Voynuk nedir, Voynuk ne demek

Voynuk; Tarih alanında kullanılan bir terimdir.

Tarih terimi olarak anlamı:

Savaş zamanı ordunun ve yüksek komutanların atlarına bakan, barışta da hasahır ve çayır hizmetlerinde çalıştırılan, Hıristiyanlardan, özellikle Bulgarlardan oluşturulan bir sınıf asker.

Voynuk tanımı, anlamı

Voyn : Hey, ulan

Voynuk seraskeri : Voynukların bağlı bulundukları çeribaşı.

Voynukbeyi : Saray ahırlarında çalışan voynukların başı.

Komutan : Bir asker topluluğunun başı, kumandan, bey.

Özellik : Bir şeyin benzerlerinden veya başka şeylerden ayrılmasını sağlayan nitelik, hususiyet, hasiyet, hassa, mahsusluk, spesiyalite.

Yüksek : Altı ile üstü arasındaki uzaklık çok olan, alçak karşıtı. Yukarıda, üst tarafta olan yer. Toplum içinde para, ün vb. bakımından üstünlüğü olan. Normal değerlerin üstünde olan. Belirli bir yere göre daha yukarıda bulunan. Güçlü, şiddetli. Derece ya da makamı bakımından üstün. Erdemli, faziletli. Etkili.

Hizmet : Birinin işini görme veya birine yarayan bir işi yapma. Görev, iş. Bakım, özen, ihtimam.

Komuta : Askerî birliği ve onunla ilgili işleri yönetme görevi, kumanda.

Bulgar : Slavların güney kolundan olan bir halk veya bu halkın soyundan olan kimse.

Sınıf : Öğrencilerin yıllık öğrenime göre ayrıldıkları bölümlerden her biri. Takımlardan oluşan birlik, dalların alt bölümü. Çeşitli amaçlarla oluşmuş kümeler. Derslik. Belli ortak belirtileri olan tek tek nesneler öbeği. Önemlerine, niteliklerine göre kişi veya nesnelerin yerleştirildiği kategorilerden her biri. Bir toplumda, aynı görevi yapan, aynı yararı sağlayan, aynı şartlarda yaşayan büyük insan grubu, klas.

 

Asker : Orduda görev yapan erden generale kadar herkes. Askerlik görevi ya da ödevi. Er. Topluluk düzenine saygısı olan, disiplinli. Yurdunu iyi koruyan, kahraman özelliği taşıyan.

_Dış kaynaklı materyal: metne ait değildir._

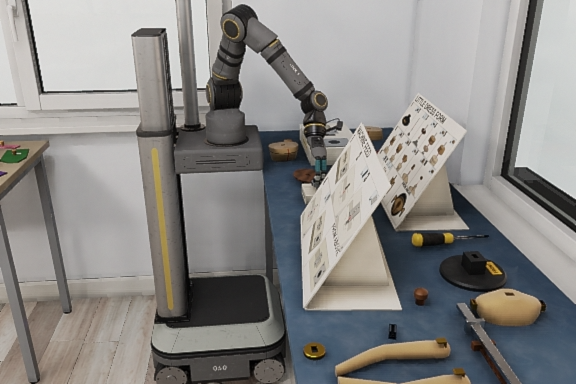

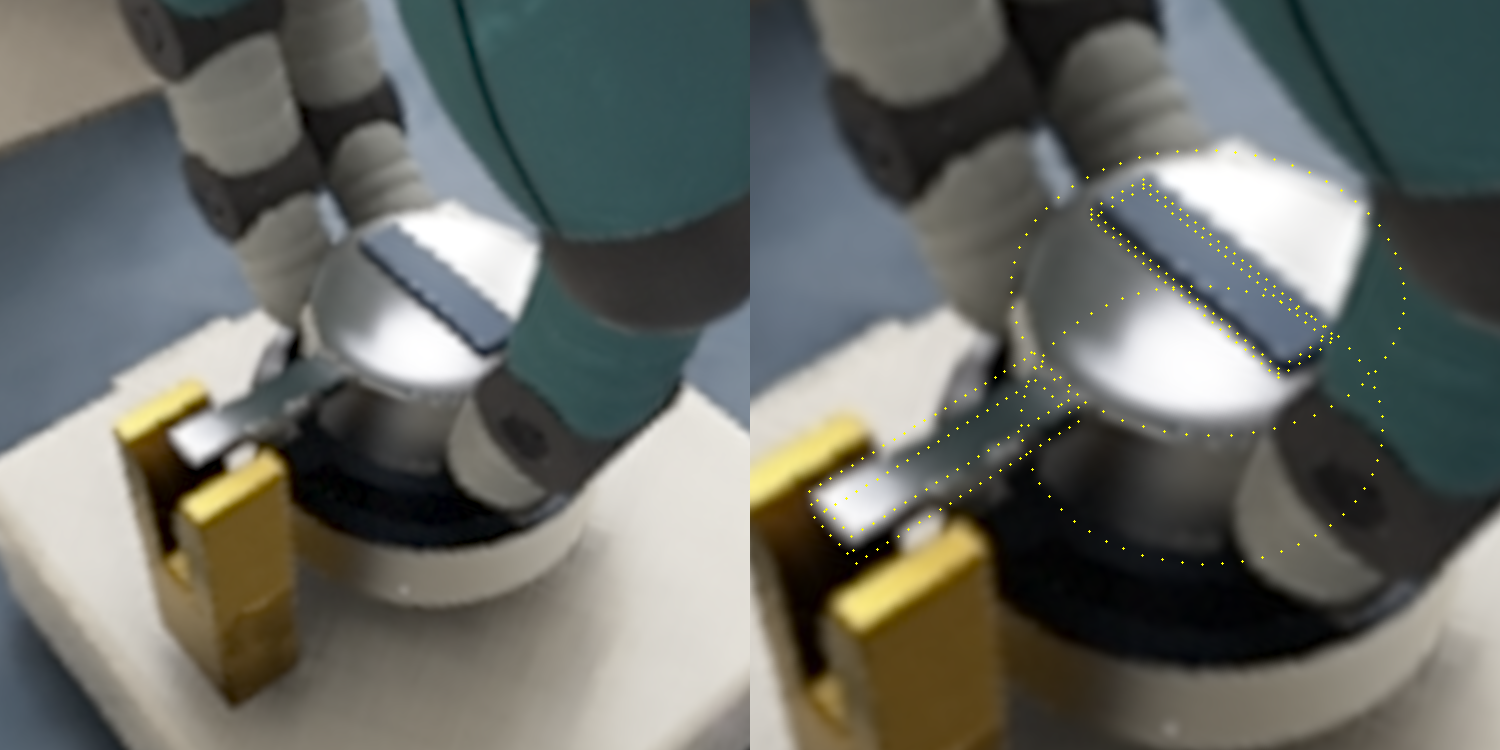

Barış : Barışma işi. Uyum, karşılıklı anlayış ve hoşgörü ile oluşturulan ortam. Böyle bir antlaşmadan sonra insanlık tarihindeki süreç. Savaşın bittiğinin bir antlaşmayla belirtilmesinden sonraki durum, sulh, hazar.

Çalış : Çalma işi.

Zaman : Bir işin, bir oluşun içinde geçtiği, geçeceği veya geçmekte olduğu süre, vakit. Bir işe ayrılmış veya bir iş için alışılmış saatler, vakit. Çağ, mevsim. Dönem, devir. Bu sürenin belirli bir parçası, vakit. Yer kabuğunun geçirdiği gelişimde belirlenen ve fosillere göre dörde ayrılan geniş evrelerden her biri. Olayların oluş ve akış sırasını belirleyen, düzenli ve dönemli gök olaylarını birim olarak kullanan sanal bir kavram. Belirlenmiş olan an. Fiillerin belirttikleri geçmiş zaman, şimdiki zaman, gelecek zaman, geniş zaman kavramı.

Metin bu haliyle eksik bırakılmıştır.